Home Government Northwell Health to leave insurance market, shut down CareConnect

Northwell Health to leave insurance market, shut down CareConnect

CareConnect, the health insurance subsidiary of Long Island-based Northwell Health and the first provider-owned commercial health plan in New York state, recently announced it will shut down and withdraw from the state insurance market in 2018. The company’s offerings were popular in Westchester County, but CareConnect said a costly provision in the Affordable Care Act and policy uncertainty in Washington put it out of business.

The company said it will wind down operations over the next year. In the meantime, CareConnect will still pay claims and provide service to members as well as assist policyholders transferring to other health plans.

Launched in 2013 by Northwell, formerly the North Shore-LIJ Health System, CareConnect is the state’s first provider-owned commercial health plan. Northwell Health is the state’s largest health care provider with a network of 22 hospitals that includes Northern Westchester Hospital in Mount Kisco and Phelps Hospital in Sleepy Hollow. CareConnect insures 125,000 people and employs 200.

In its announcement, Northwell Health President and CEO Michael J. Dowling pointed to uncertainty in health care policy at the federal level for the company’s decision to leave the markets set up under the Affordable Care Act.
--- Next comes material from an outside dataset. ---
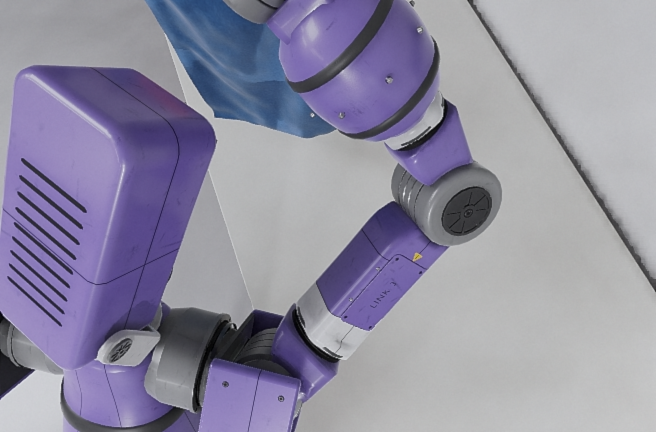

“It has become increasingly clear that continuing the CareConnect health plan is financially unsustainable, given the failure of the federal government and Congress to correct regulatory flaws that have destabilized insurance markets and their refusal to honor promises of additional funding,” Dowling said.

CareConnect also has long argued that it is unfairly penalized by an ACA provision known as risk adjustment. Risk adjustment payments require carriers with particularly healthy customers to transfer money to carriers with relatively unhealthy populations.

The payments are designed to prevent insurers from going after only the healthiest customers. CareConnect argues, however, that flaws in the method of calculating the payments force smaller insurers to subsidize larger ones. Northwell when announcing CareConnect’s closing said that the formulas favor established insurers with more in-depth patient histories.

This year, CareConnect was hit with a $112 million risk adjustment bill for its small group insurance market offering on the New York State of Health exchange, which it said was about half of its small group revenue. The company said it would have been profitable without the payment and was expecting to face another risk-adjustment payment of more than $100 million next year.

CareConnect previously cited the payments as its reason to raise premium rates on its small group market plans for 2018. The company requested a rate increase of 19.3 percent, which the state later decreased to 15.5 percent.

“The continuing uncertainty in Washington about the future of the ACA, intractable regulatory problems and the federal government’s broken promise of so-called ‘risk-corridor’ payments to insurers provide us with no viable path to profitability in the foreseeable future,” Dowling said.

Northwell Health must now submit a withdrawal plan to the state Department of Financial Services, which regulates New York’s insurance market. The health care provider said CareConnect employees will keep their jobs during the transition. Northwell will also try to find positions for them within its health care system.

CareConnect covered more than 13,600 people in Westchester County, according to a Northwell spokesperson. That includes 2,130 Westchester residents who bought qualified individual health plans on the state exchange last year, about 15 percent of the county market, according to state data. CareConnect also covered 227 employees of Westchester companies on the state’s small group exchange, capturing about 75 percent of that market in the county.

Outside of the state exchange, CareConnect provided a popular option for small businesses in Westchester County.

James P. Schutzer, vice president at J.D. Moschitto & Associates Inc., a White Plains benefits consulting firm, said it’s unfortunate to see the company go. CareConnect, he said, carved out a niche in Westchester’s small business market by building a network with large physician groups in the county, including WestMed Medical Group, CareMount Medical and Westchester Health Associates.

CareConnect’s network also includes White Plains Hospital through the Montefiore Health System, Greenwich Hospital through Yale New Haven Health and Northwell’s own Phelps and Northern Westchester hospitals.

“When you tie that all together, you have a strong provider network, good physician choice and some of the key hospitals in the county,” Schutzer said. “For the small employers, it was attractive. The pricing was attractive as well.”

CareConnect is also one of three companies offering plans to small businesses on the private HealthPass New York exchange. The company offered six plans on the exchange to companies with between two and 100 employees.

The withdrawal of CareConnect leaves Westchester with six insurers approved to sell plans in the state’s individual market in 2018 and three carriers for the small group market.

“In spite of recent federal efforts to destabilize markets and threats to dismantle or not enforce the ACA, New York’s health care market remains robust and consumers across New York have real choice of coverage,” said state Department of Financial Services Superintendent Maria T. Vullo following CareConnect’s announcement. “DFS will work with CareConnect on an orderly transition to ensure that all of its members know their full options and continue to receive health care coverage without interruption.”